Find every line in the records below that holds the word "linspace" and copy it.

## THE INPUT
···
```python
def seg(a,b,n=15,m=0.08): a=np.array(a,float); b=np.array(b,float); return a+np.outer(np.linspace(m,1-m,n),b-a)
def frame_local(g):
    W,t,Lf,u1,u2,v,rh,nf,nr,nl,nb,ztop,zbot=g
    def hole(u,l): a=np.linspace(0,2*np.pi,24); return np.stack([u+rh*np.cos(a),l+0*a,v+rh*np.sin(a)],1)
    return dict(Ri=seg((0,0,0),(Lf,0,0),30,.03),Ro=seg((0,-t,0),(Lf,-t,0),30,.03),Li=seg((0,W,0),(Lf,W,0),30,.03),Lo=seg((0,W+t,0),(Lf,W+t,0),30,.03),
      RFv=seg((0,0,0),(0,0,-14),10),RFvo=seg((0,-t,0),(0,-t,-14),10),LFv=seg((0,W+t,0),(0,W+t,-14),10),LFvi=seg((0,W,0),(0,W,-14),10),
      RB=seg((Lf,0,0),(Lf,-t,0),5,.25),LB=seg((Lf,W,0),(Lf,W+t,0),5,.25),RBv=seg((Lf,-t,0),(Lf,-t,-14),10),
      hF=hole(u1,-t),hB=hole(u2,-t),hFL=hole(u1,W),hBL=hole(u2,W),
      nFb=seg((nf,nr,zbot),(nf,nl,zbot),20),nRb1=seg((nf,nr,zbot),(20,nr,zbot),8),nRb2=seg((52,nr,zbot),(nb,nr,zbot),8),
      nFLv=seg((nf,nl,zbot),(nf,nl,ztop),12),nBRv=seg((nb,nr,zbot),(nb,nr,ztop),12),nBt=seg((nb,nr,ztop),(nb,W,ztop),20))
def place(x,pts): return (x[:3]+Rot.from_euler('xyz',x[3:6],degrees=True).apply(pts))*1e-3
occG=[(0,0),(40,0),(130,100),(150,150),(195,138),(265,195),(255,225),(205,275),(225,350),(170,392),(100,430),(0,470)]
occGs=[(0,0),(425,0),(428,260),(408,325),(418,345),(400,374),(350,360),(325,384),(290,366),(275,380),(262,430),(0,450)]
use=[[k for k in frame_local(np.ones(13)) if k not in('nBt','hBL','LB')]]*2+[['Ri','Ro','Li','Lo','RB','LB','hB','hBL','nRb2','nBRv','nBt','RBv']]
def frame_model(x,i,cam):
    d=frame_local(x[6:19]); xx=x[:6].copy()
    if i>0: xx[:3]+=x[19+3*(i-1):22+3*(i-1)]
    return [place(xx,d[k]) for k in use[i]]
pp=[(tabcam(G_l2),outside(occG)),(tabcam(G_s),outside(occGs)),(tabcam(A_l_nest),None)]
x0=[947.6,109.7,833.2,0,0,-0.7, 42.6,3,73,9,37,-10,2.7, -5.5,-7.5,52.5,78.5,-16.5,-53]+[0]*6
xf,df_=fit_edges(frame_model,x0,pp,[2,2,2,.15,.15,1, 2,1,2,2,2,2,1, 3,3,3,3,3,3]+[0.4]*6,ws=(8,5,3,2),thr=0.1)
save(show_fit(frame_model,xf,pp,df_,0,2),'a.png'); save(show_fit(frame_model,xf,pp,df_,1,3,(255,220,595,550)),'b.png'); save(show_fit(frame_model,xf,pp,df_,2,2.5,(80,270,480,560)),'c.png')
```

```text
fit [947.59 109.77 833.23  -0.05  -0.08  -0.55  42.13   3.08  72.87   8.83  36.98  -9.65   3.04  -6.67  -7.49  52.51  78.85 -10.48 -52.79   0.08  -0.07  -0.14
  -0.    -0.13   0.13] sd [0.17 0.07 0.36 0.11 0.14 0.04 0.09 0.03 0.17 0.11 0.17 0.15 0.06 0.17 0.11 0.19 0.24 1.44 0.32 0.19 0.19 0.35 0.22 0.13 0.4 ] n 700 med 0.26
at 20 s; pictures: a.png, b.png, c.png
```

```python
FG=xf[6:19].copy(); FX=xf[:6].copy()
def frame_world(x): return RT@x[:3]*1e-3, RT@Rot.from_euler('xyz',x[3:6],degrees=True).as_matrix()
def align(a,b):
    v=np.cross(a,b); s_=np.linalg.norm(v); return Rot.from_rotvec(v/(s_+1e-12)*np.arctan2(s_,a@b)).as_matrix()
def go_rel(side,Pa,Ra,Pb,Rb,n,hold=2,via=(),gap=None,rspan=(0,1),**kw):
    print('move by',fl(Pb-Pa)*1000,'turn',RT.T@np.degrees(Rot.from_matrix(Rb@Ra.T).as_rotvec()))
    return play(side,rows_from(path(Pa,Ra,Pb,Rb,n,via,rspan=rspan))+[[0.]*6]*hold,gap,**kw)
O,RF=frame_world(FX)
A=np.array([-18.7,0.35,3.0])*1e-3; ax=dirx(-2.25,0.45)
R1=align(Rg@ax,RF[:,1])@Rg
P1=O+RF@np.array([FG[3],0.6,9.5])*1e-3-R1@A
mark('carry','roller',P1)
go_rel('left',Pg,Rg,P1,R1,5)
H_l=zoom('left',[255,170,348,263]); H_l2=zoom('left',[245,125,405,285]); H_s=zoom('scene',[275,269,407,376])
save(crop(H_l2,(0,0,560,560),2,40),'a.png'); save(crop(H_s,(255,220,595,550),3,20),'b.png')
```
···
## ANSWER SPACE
def seg(a,b,n=15,m=0.08): a=np.array(a,float); b=np.array(b,float); return a+np.outer(np.linspace(m,1-m,n),b-a)
    def hole(u,l): a=np.linspace(0,2*np.pi,24); return np.stack([u+rh*np.cos(a),l+0*a,v+rh*np.sin(a)],1)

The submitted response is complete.